L’esempio di un Uomo che ha navigato controvento
Le Logge Garibaldi sono una grande catena di libertà ai quattro angoli del mondo. Il
Generale conosceva il segreto del mare, sapeva che occorre viverlo con ogni vento,
senza paura. In questo tempo di crisi morale prima ancora che economica, c’è
bisogno di tornare alle radici della libertà, intesa come possibilità di realizzare il
nostro progetto di vita senza scontrarsi con il pensiero altrui.

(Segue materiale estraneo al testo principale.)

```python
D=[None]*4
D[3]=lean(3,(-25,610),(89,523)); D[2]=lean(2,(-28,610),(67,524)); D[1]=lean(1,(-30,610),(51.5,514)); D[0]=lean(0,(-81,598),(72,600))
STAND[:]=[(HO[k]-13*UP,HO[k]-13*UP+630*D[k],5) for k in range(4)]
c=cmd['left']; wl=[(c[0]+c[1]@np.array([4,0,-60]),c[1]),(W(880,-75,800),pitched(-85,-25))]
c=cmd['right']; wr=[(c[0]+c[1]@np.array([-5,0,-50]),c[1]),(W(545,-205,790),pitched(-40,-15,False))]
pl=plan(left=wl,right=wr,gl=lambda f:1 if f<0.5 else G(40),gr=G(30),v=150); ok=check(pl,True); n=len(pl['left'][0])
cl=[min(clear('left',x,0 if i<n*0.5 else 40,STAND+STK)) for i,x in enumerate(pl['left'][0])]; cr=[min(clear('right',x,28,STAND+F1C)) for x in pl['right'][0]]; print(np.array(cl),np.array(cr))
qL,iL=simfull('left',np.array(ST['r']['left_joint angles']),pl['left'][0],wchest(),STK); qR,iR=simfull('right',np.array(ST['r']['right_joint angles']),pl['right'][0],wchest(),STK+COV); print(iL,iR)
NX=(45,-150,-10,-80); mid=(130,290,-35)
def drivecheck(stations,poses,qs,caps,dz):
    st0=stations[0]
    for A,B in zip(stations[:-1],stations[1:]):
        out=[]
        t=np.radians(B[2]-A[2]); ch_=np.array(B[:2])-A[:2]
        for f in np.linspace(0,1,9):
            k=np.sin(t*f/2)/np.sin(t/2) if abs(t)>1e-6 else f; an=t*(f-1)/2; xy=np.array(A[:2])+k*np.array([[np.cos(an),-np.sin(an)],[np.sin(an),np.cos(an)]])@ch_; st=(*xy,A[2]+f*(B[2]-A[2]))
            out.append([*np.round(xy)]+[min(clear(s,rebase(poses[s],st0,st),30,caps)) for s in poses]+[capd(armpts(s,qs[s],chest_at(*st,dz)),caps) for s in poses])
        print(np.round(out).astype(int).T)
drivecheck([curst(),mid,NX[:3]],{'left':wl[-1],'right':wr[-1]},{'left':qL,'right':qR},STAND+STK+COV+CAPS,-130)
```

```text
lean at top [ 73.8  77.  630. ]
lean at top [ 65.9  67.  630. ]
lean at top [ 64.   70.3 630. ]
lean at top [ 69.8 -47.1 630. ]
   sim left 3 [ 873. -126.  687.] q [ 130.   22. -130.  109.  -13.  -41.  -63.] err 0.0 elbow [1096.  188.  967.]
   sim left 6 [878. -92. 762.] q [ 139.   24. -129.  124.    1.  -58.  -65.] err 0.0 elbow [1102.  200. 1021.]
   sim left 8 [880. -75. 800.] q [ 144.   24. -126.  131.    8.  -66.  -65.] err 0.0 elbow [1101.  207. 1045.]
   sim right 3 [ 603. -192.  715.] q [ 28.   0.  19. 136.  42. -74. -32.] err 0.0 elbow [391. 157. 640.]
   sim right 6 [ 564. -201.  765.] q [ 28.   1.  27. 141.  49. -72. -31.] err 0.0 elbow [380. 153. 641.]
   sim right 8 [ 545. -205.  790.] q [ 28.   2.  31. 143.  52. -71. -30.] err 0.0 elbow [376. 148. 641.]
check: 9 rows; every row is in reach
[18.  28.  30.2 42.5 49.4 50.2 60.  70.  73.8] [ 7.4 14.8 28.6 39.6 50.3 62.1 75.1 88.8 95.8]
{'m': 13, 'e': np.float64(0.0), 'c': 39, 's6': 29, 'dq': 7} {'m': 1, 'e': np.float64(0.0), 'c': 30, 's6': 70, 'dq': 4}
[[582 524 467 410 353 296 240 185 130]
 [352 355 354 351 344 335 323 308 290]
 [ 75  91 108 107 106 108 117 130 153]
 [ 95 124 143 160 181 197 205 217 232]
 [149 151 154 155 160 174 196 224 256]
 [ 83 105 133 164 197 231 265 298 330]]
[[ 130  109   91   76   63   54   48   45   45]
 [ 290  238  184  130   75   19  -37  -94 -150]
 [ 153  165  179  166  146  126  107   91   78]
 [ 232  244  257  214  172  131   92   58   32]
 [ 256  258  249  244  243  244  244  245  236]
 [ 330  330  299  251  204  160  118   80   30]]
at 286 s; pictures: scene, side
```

Il senso del cammino è l’accesso alla conoscenza del nostro tempo. Fanno
paura le parole pronunciate per mettersi la coscienza a posto, ripetizioni di belanti
umanisti dell’ultima ora, appollaiati sul trespolo della mancanza di certezze. Noi non
siamo figli di nessuno: abbiamo una storia, radici profonde, veniamo da lontano.

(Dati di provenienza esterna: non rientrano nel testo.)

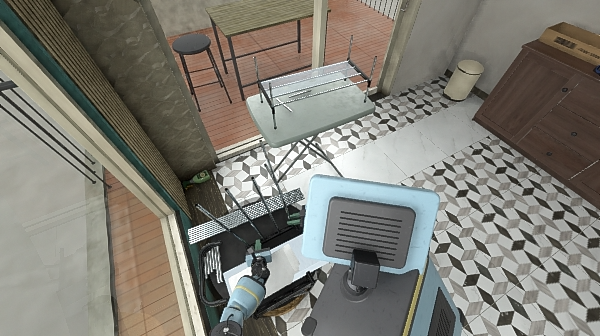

L’esempio di Garibaldi e dei suoli ragazzi che controvento cercavano un’Italia
diversa e migliore, non è un gioco letterario né una pagina chiusa di storia. Quel
racconto di libertà lo portiamo nel cuore ma non è nostalgia: è insegnamento per
l’oggi. E’ rottura con i compromessi, con un presente fatto di conformismo e pensiero
unico. E’ coraggio per un viaggio mai concluso dentro noi stessi e quello che
vogliamo essere in questo tempo.
L’interesse di Garibaldi era rivolto ai grandi progetti di riforma, tra i quali
l’allargamento del suffragio, l’istruzione obbligatoria, il riconoscimento dei diritti
delle donne, senza dimenticare la lotta per il riscatto del Sud. Parole e azioni che
hanno cementato il sentimento nazionale, gettando le basi dell’Italia moderna.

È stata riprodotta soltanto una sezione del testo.